Here in Celebration and the surrounding environs, signs of the holiday season are springing up like the weeds that love to invade my flower beds. Halloween was barely upon us before the first Christmas decorations popped up in store windows. Of course, it was the same in Chicago, but here we have an extra layer: The holiday tourist attractions. Driving by the Gaylord Palms hotel, our eyes were assailed with the giant "ICE!" sign. Ads are everywhere for the Dixie Stampede's special Christmas show.
At Disney World, the switch was thrown on Monday for the annual Osborne light extravaganza. This year, playing on last's year viral internet sensation (the video of the house with lights choreographed to Trans Siberian Orchestra music), Disney's lights are now dancing. The millions of twinkling bulbs will now perform to musical strains. That should be really cool...for about five minutes. I hope they have a plan in place for Post Traumatic Stress Disorder treatment for the poor Cast Members who are subjected to it for hours at a stretch.
I am dying to see the Osborne lights, so one of these evenings I am going to play hooky from my online counseling work and run over to see them. But my favorte Disney activity doesn't start until after Thanksgiving: The Candlelight Processional. It's a beautiful retelling of the Christmas story by a celebrity narrator, with a live band and wonderful, stirring music sung by a chorus of cast members and high school students.
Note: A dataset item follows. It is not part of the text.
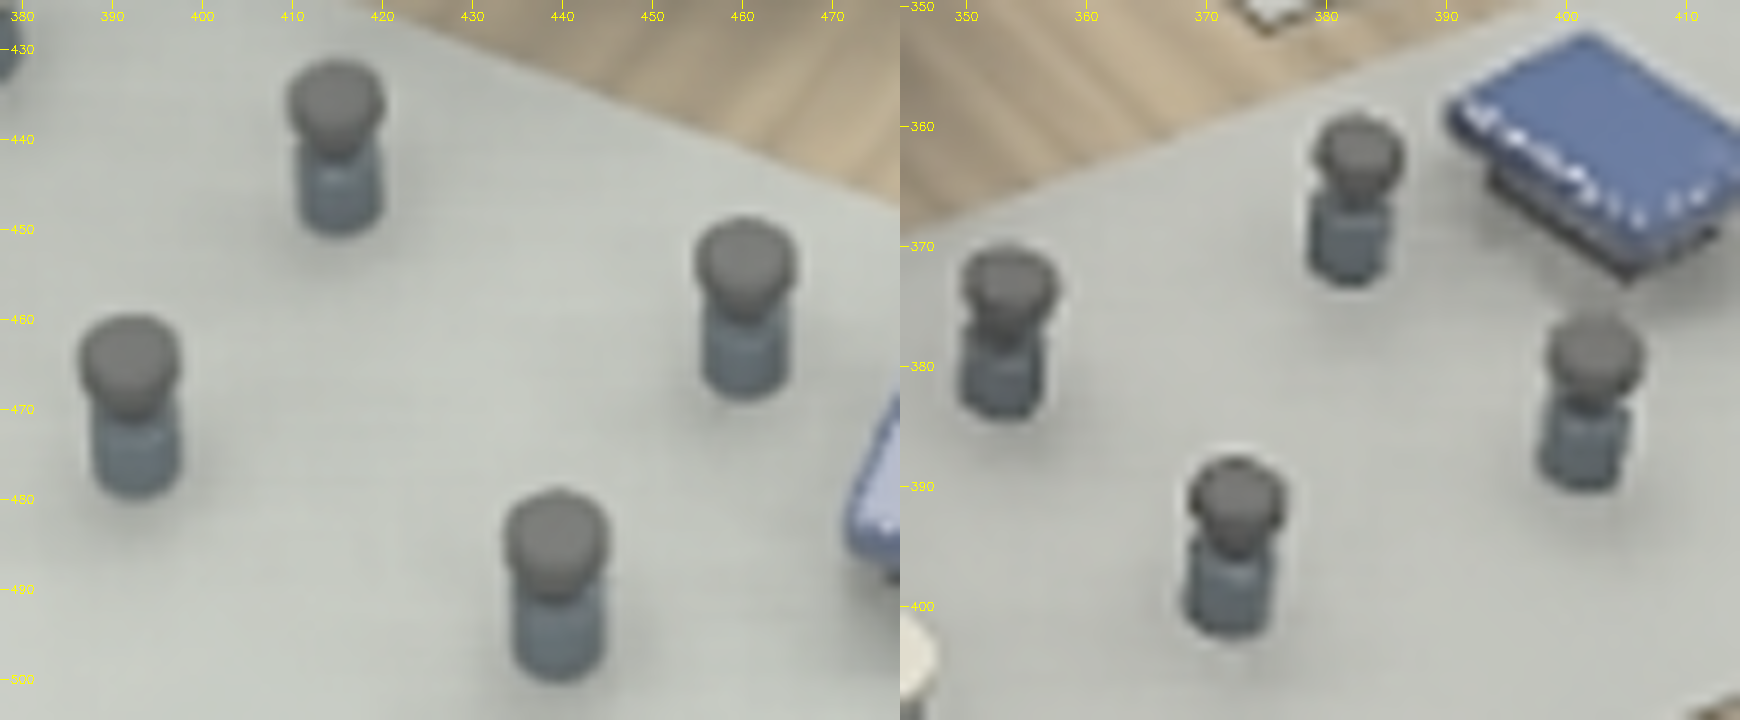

This year, there are several narrators who I would like to see. We saw Gary Sinise before, but I wouldn't mind a repeat performance. I'd love to see Cuba Gooding Jr.'s debut this year, as well as Neil Patrick Harris (although I wonder if the Christian fundamentalists who get so bent out of shape over Gay Days will be there to protest because an openly gay person would dare to tell the Christmas story...they seem to forget that Jesus was all about love and acceptance).
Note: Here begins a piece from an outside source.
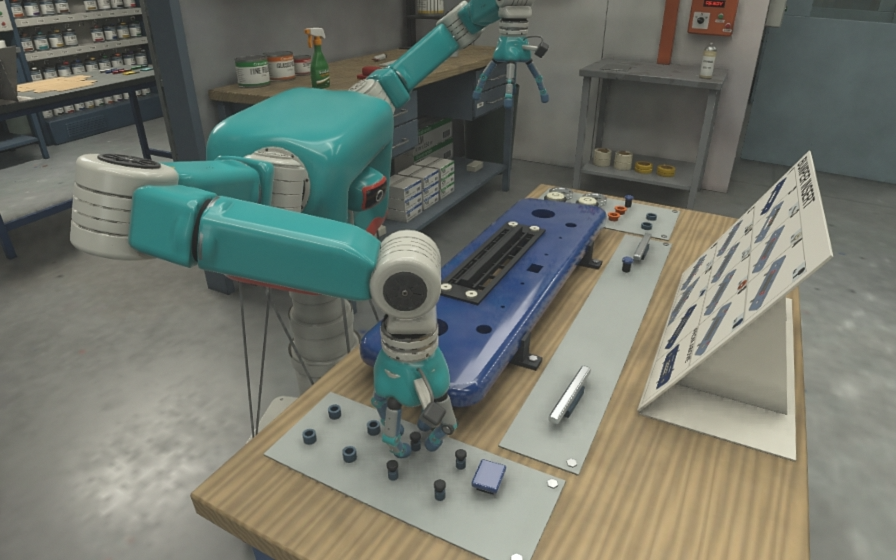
In conjunction with the Processional, I love to stick around for the special holiday version of Illuminations. At the end, they do a special show to the strains of "Let There Be Peace on Earth," capped with an explosion of fireworks that literally shakes the ground. Breathtaking!
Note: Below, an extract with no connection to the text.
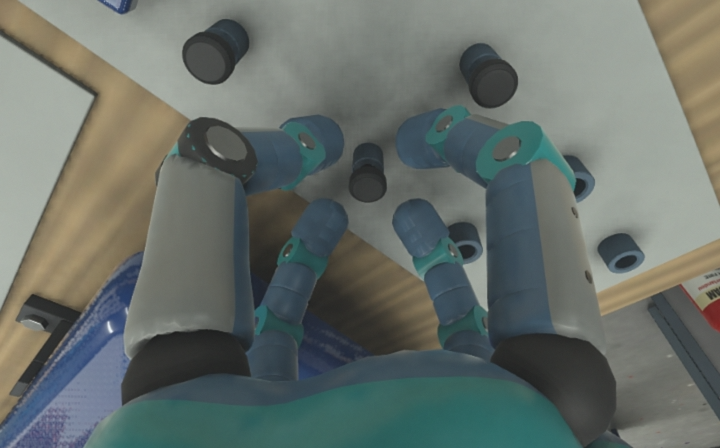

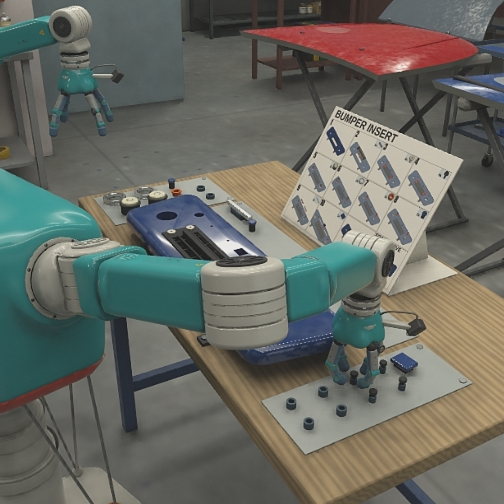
'Round about that time, it will start snowing nightly here in Celebration. I just love that event...I walk downtown almost every night to marvel at the spectacle of kids swarming Market Street to play in the soapy pseudo-snowflakes. There is something about it that underscores why I chose to move to Celebration. It's just so touristy and surreal and cool. I live in the place that people go out of their way to visit! I can see the snowfall every single night! How cool is that?
For two years, I've been miffed that when Lexin took over from Disney, they changed the musical accompaniment and eliminated "Merry Christmas Everyone" by Shakin' Stevens. It was the perfect song...I mean, look at the first few lines:
Snow is falling all around me, children playing, having fun,
It's the season, love and understanding, merry Christmas everyone,
Time for parties and celebration...
Time for Celebration, indeed! Oh well, this year I have an MP3 player, so while everyone else is subjected to the tinny strains of the lame current line-up, my ears will be filled with the appropriate tune.
But while it looks like Christmas in the populated environs, it's hard to tell that we're only two weeks away from December out in Lake Louisa State Park. Back in Illinois, I would be counting the last precious days of horseback riding before ice and snow make the trails too trecherous and the wind chill factor drops below the tolerance point. Here in Florida, this is prime riding time! Nice and cool, and virtually no bugs, at least as compared to the swarms in the sweltering summertime.
I'm sure that the trees are skeletal by now in the Cook County Forest Preserve District where I used to ride. Out here, there are a few seasonal skeletons, but the stately pines are still shrouded in green and the ground cover is dotted with flowers and berries in goreous shades of white, yellow, pink, purple and red. The orange groves are dotted with brightly colored bounty. In Florida, winter doesn't make an end, but rather a beginning...the kick-off of the prime riding season. I've already had Figment out for a couple of four and a half hour jaunts. Poor horse! Little does he know that it's just a taste of many long winter journeys to come.
Once Thanksgiving comes, the time-speed will kick into warp gear and Christmas will be here in the blink of an eye. Every year, I can help but feel melancholy on December 26th...such a massive build-up, and then the rug is jerked out from under you. No more Peace on Earth and Goodwill Towards Men, just back to the humdrum regular rythmn of life. But that's okay, as I suspect that the wait won't be nearly as long for next year. Since Christmas started before Halloween this year, I'm laying my bets that we can stretch is to as early as Labor Day in 2007...and maybe even kick it off in tandem with 4th of July in 2008!